Design of Dies for Multi-Tool-Head Automotive Aluminum Alloy Profiles

01 Preface

In the automotive manufacturing industry, aluminum alloy profiles are widely used in the manufacturing of structural components and parts due to their lightweight, high strength, corrosion resistance, and other advantages. Especially in the production process of multi-tool-head automotive aluminum alloy profiles, the design and manufacturing of dies play a crucial role. Taking 6061-T6 aluminum alloy as an example, this paper delves into the die design and manufacturing process for multi-tool-head automotive aluminum alloy profiles, aiming to improve production efficiency and profile forming rates, thereby bringing significant economic benefits to enterprises. 6061-T6 aluminum alloy, with its excellent mechanical properties and impact resistance, is an indispensable material in automotive manufacturing. However, its relatively poor fluidity and high water supply requirements, coupled with issues such as dragging, strict dimensional tolerances, and difficulty in meeting customer demands for mechanical properties during the extrusion processing of complex aluminum alloy profiles, make reasonable die design and manufacturing crucial to solving these problems.

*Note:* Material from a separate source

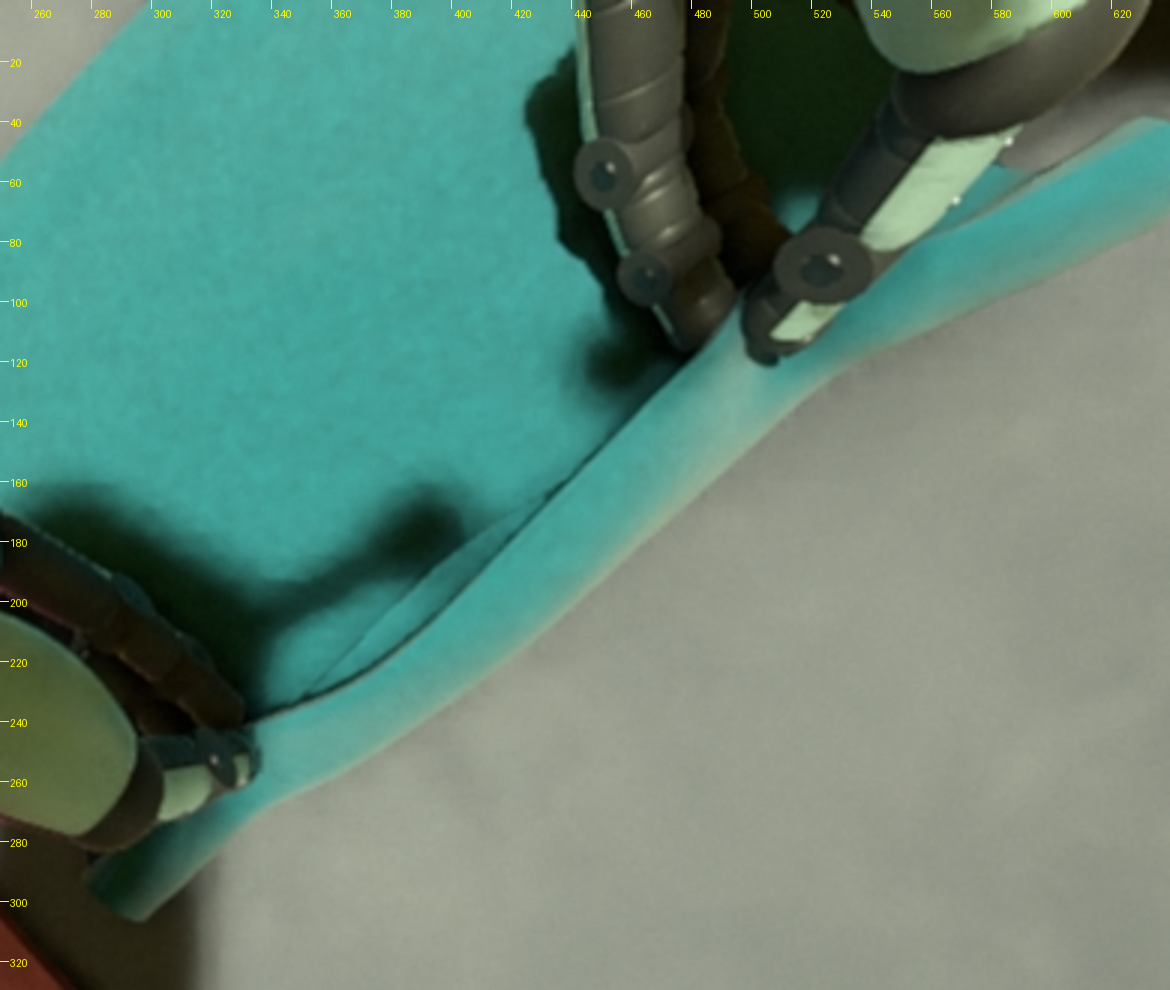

02 Analysis of Profile Structures 

Common profile structures in automotive aluminum alloy profiles include multiple and asymmetric tool heads, small internal cavity sizes of tool heads, and specific alloy grades. These characteristics pose extremely high requirements for dies and extrusion processes. Taking GYC824 and WYY4467 aluminum profiles as examples, their cross-sectional structures are complex, containing multiple tool heads and ribs, which demand high precision and stability of the dies. The cross-sectional characteristics of GYC824 profiles include multiple and asymmetric tool heads, small internal cavity sizes of tool heads, and an alloy grade of 6061-T6. These characteristics necessitate careful consideration of the number, size, and layout of sub-flow holes during die design to ensure balanced metal flow and die stability. Meanwhile, to meet customer requirements for profile mechanical properties, twist resistance, and strength, it is necessary to select appropriate extrusion presses during die design, ensure die core stability, and minimize pressure. WYY4467 profiles also have complex cross-sectional structures, including multiple tool heads and ribs, as well as strict dimensional tolerance requirements. During die design, special attention should be paid to the design of sub-flow holes to ensure balanced metal flow and profile forming quality.

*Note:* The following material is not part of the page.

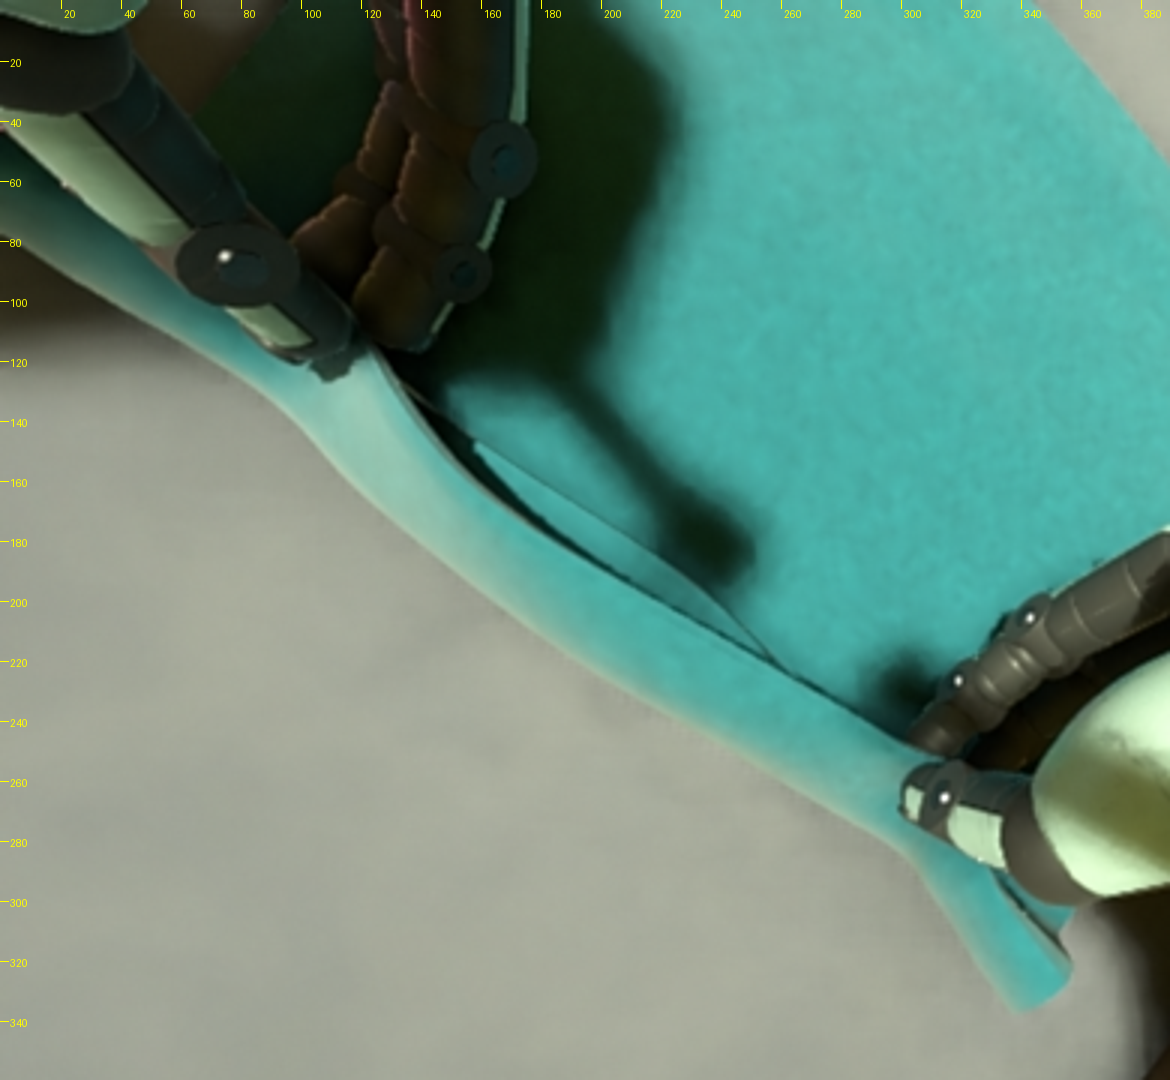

03 Die Design and Optimization

Given the structural characteristics of the aforementioned profiles, this paper proposes the following die design and optimization strategies:

Selection of Appropriate Extrusion Presses: Based on the weight and cross-sectional structural characteristics of the profiles, select appropriate extrusion presses for production. Generally, for profiles with larger weights and complex cross-sectional structures, larger tonnage extrusion presses are required to ensure production stability and efficiency.

Design and Layout of Sub-flow Holes: The number, size, and layout of sub-flow holes have a significant impact on die performance and profile forming quality. During design, it is necessary to reasonably layout sub-flow holes according to the profile's cross-sectional structure and metal flow requirements to ensure balanced metal flow and die stability. At the same time, the size and proportion of sub-flow holes need to be considered to avoid issues such as uneven flow distribution or wall thicknesses at ribs that fail to meet tolerance requirements.

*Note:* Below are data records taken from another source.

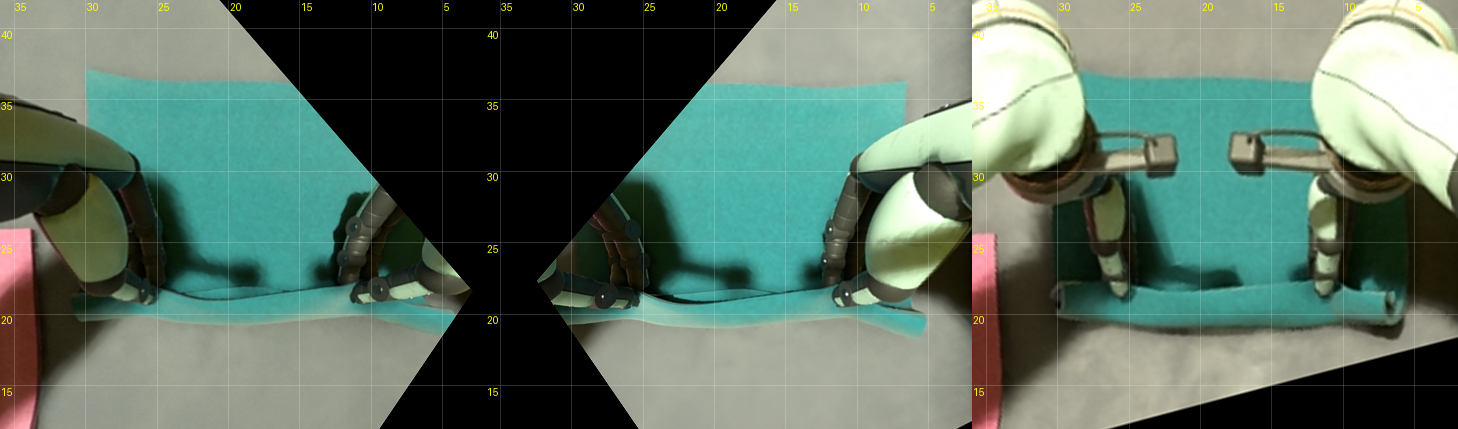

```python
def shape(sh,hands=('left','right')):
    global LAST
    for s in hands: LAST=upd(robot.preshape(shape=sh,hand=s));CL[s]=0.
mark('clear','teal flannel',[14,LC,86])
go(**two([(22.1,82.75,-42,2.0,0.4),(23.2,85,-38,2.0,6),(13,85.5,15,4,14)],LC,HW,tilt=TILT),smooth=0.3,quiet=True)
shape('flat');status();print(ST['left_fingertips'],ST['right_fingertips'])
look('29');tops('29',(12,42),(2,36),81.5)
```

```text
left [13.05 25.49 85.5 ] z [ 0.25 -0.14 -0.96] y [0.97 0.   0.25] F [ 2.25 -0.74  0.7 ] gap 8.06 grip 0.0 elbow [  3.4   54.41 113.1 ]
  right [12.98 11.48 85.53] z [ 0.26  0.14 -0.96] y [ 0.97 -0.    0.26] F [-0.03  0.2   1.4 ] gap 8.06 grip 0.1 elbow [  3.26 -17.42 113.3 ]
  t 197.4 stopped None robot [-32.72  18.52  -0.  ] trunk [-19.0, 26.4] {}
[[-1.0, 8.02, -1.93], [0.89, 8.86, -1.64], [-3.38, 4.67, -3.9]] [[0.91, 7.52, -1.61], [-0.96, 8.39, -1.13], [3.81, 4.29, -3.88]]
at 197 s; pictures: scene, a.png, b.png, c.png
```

Design of Die Cores and Die Holes: The design of die cores and die holes has a significant impact on profile forming quality and production efficiency. During design, it is necessary to fully consider the profile's cross-sectional structure and dimensional tolerance requirements, and reasonably design the shape, size, and precision of die cores and die holes. Additionally, the strength and stability of the die must be considered to ensure that die damage or profile deformation does not occur during the extrusion process.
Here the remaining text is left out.